Sector: Industrials
HEXCEL CORP · Meeting: May 14, 2026
Directors FOR
5
Directors AGAINST
4
Say on Pay
FOR
Auditor
FOR
Election of Directors
Against Analysis
Egnotovich has been a director since 2015, giving her full tenure overlap with the 3-year underperformance period; Hexcel's 3-year stock return of +17.8% trailed its disclosed peer group median of +137.6% by 119.8 percentage points, far exceeding the 35-point policy threshold for companies with low-positive returns, and the 5-year gap of -93.6pp also exceeds the applicable threshold so no mitigant applies.
Hachey has served since 2014, providing full tenure overlap with the underperformance period; Hexcel's 3-year stock return trailed its peer group median by 119.8 percentage points (well above the 35-point trigger), and the 5-year relative performance is also deeply negative, leaving no mitigating factor from a longer track record.
Stanage has been a director since 2013 and served as CEO and Chairman through May 2024, giving him primary accountability for the period of severe stock underperformance; Hexcel's 3-year return of +17.8% trailed the peer median by 119.8 percentage points (threshold is 35pp), and the 5-year gap of -93.6pp also substantially exceeds the applicable threshold with no mitigation available.
Suever has served since 2018, providing substantial tenure overlap with the 3-year underperformance period; Hexcel's stock trailed its disclosed peer group median by 119.8 percentage points over three years (the policy trigger is 35 points), and the 5-year record shows an equally large shortfall, so the longer-term mitigant does not apply.
For Analysis
Gentile joined the board in May 2024, which is less than 24 months before the meeting, so he is exempt from the TSR trigger under policy; he brings relevant aerospace industry leadership and no overboarding or attendance concerns.

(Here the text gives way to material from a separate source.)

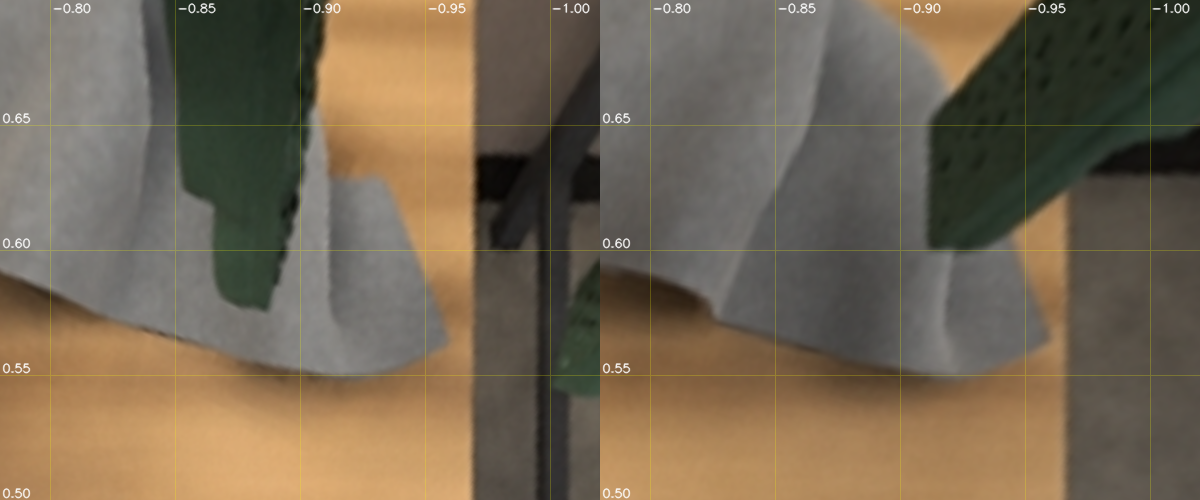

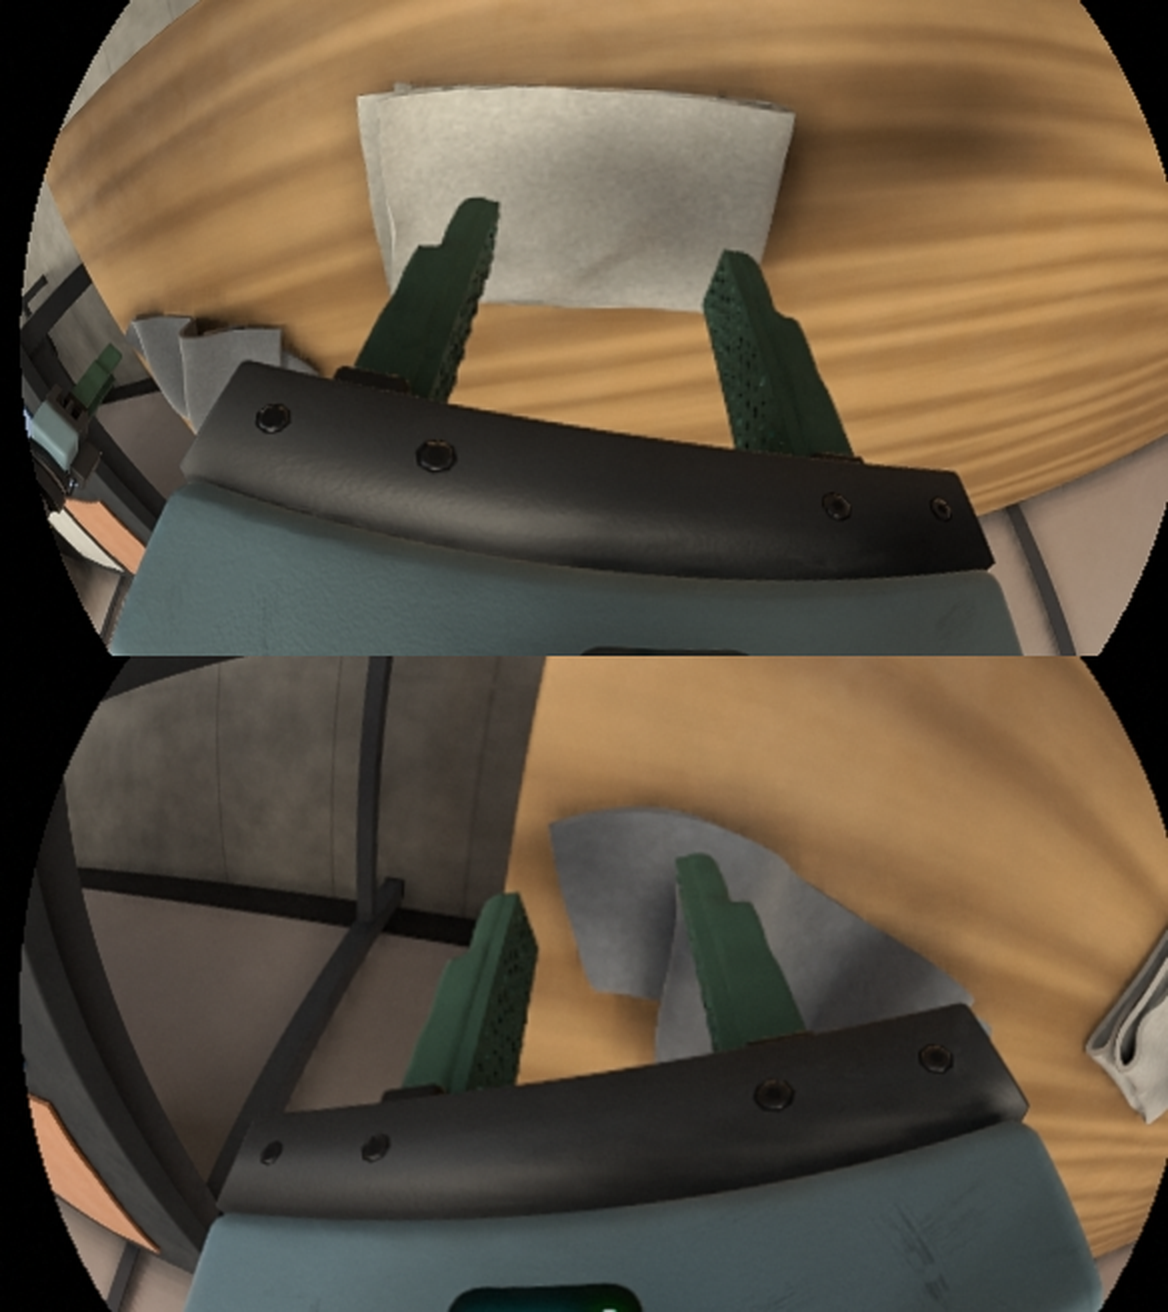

Cannon joined the board in 2024, which is less than 24 months before the meeting, making him exempt from the TSR trigger; he has strong defense and manufacturing industry experience and no overboarding or attendance concerns.
Hubbard joined the board in 2024, which is less than 24 months before the meeting, making her exempt from the TSR trigger; she brings relevant materials science and technology expertise with no overboarding or attendance concerns.
Keating was appointed in March 2026, well within the 24-month new-director exemption from the TSR trigger; he brings extensive aerospace and industrial leadership experience with no overboarding or attendance concerns.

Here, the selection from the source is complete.